Are you kidding? For decades the political rule on Capitol Hill has been that nobody messes with homeowners’ tax benefits — mortgage interest deductions, capital gains exclusions, property tax write-offs — even if they cost the government hundreds of billions of dollars in tax revenues a year and increase the federal deficit.

But now the sheer size of the country’s fiscal problems — a $1.3 trillion deficit for 2010 and a fast-mounting $13.6 trillion debt overall — could be slowly altering the equation. Not only are some Republicans and Democrats joining in support of plans to lower the deficit through across-the-board cuts in defense spending, social programs and tax subsidies, but even leaders in the real estate industry are speaking up.

At an opening session last month of the annual fall meeting of the Urban Land Institute here, all five of the panelists — Democrats and Republicans — agreed that while continuing tax system support for housing is important, the current mix of tax incentives is costly and imbalanced — favoring homeownership disproportionately over rental housing alternatives.

At a private meeting following that session, one of the panelists, Henry Cisneros, secretary of housing and urban development during President Clinton’s first term, said serious leaders on both sides of the political aisle increasingly believe that the weight of public debt — plus the hundreds of billions of dollars per year required to make interest payments to creditors — could wreck the economy within the decade.
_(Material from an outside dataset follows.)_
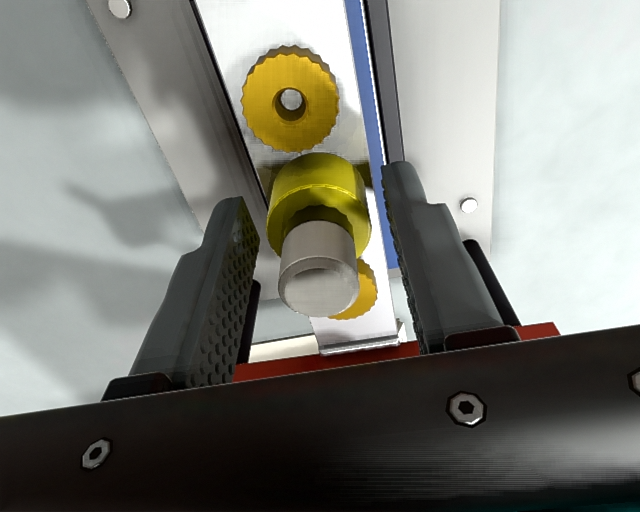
“This is a catastrophe looming,” said Cisneros, citing a Congressional Budget Office estimate that the public debt will amount to 69 percent of the national gross domestic product (GDP) by 2020 — hobbling the country with $778 billion in annual interest payments simply to service that debt. Since leaving public office, Cisneros has been in the housing development industry, and is currently executive chairman of realty investment company CityView. Though Cisneros has long been an ardent proponent of homeownership, he now believes that the real estate and housing industries must be willing to contribute their fair share to any “comprehensive long-term plan” to balance the budget.
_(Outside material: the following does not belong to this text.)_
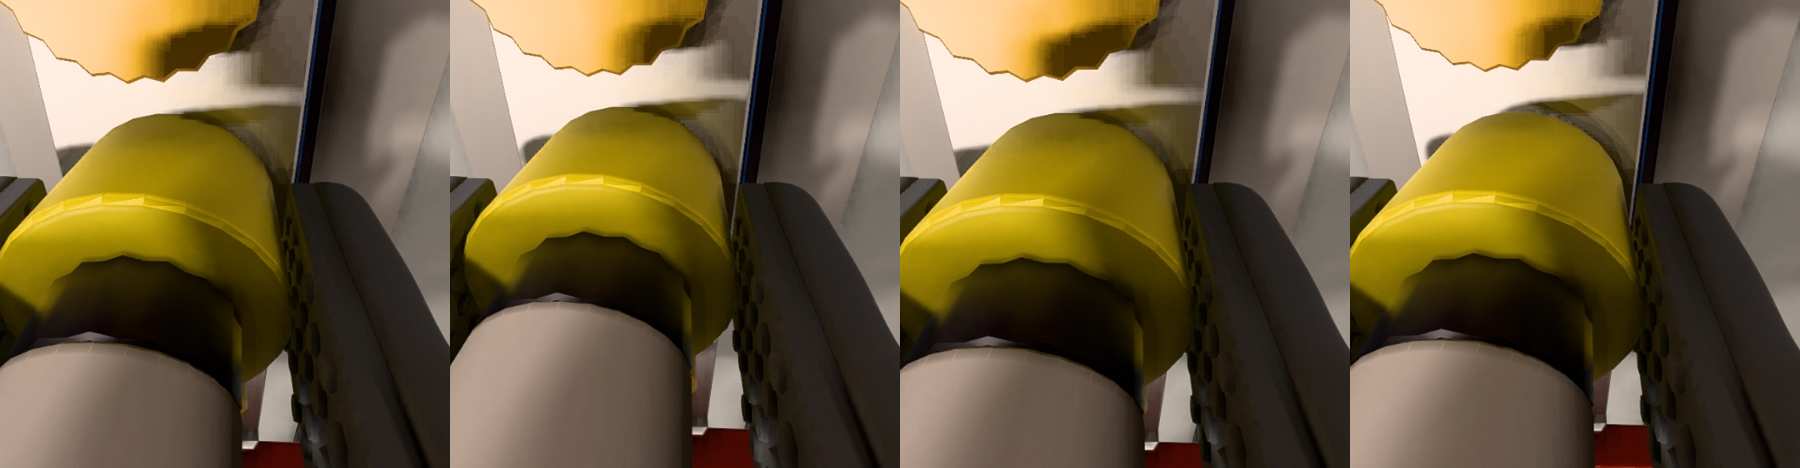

J. Ronald Terwilliger, the former CEO of giant developer Trammell Crow Residential and a contributor to some Republican campaigns, agreed that federal tax incentives for ownership should be throttled back — “a phased-in reduction” over a period of years so as not to worsen an already strained housing market.

Steve Preston, the last secretary of HUD under George W. Bush, suggested that a “comprehensive policy” covering all key sectors of the economy stands the best chance of gaining the broad political support needed to push a deficit-reduction and balanced budget program through a fractious Congress. In theory, at least, that is what the National Commission on Fiscal Responsibility and Reform is supposed to deliver to President Obama six weeks from now. The 18-member commission is co-chaired by former Republican Sen. Alan Simpson of Wyoming and former Clinton White House Chief of Staff Erskine Bowles, and has been holding hearings and gathering deficit-reduction ideas since February. Most of the commissioners are current members of Congress, but the group also includes representatives of private industry and labor. Though the commission has provided no public hints of where it is headed, housing analysts say it’s inevitable that it will propose cutbacks to tax subsidies for real estate.
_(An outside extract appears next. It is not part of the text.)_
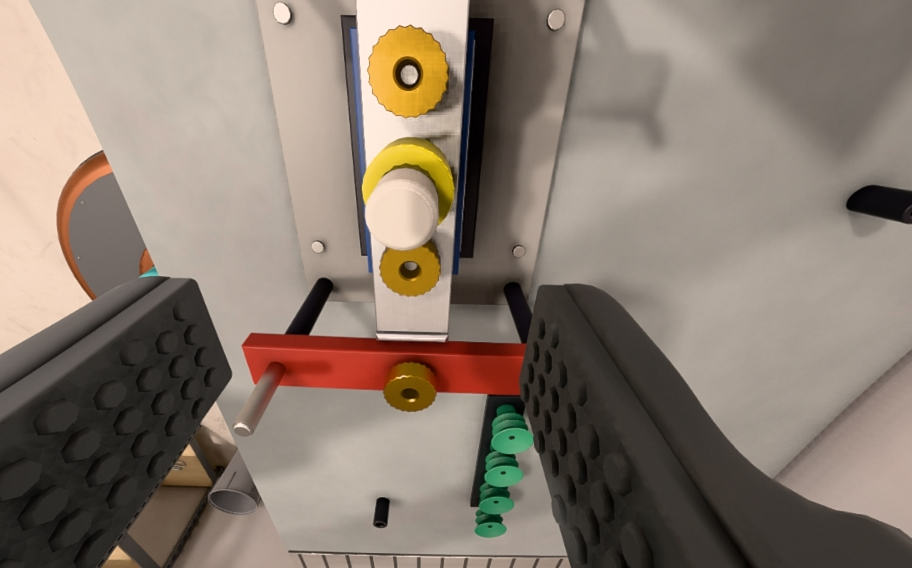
Likely targets: the mortgage interest deduction, which added about $100 billion to the deficit in fiscal 2010 and more than $400 billion during the last five years, according to congressional estimates; capital gains exclusions for home sale profits, which cost more than $128 billion between fiscal 2006 and 2010; and property tax write-offs, which cost $70 billion-plus during the same period. Though virtually no one in the real estate industry supports elimination of tax benefits for homeownership, many economists and deficit-reduction experts say some form of cutbacks will be essential to help balance the budget at some point.

Robert Bixby, executive director of the nonpartisan Concord Coalition, which advocates for deficit reduction, says write-offs such as the mortgage interest deduction could be reduced significantly below the current $1.1 million loan amount maximum without diminishing the financial attractiveness of homeownership for the vast majority of consumers.

But is any of this politically doable? Tough question, but the answer is: not unless the deficit-reduction commission comes to Congress with a powerful and skillfully balanced set of recommendations that require concessions from every interest — real estate included — in order to meet the larger goal of rescuing the economy from debilitating debt.

Ken Harney is a syndicated real estate columnist.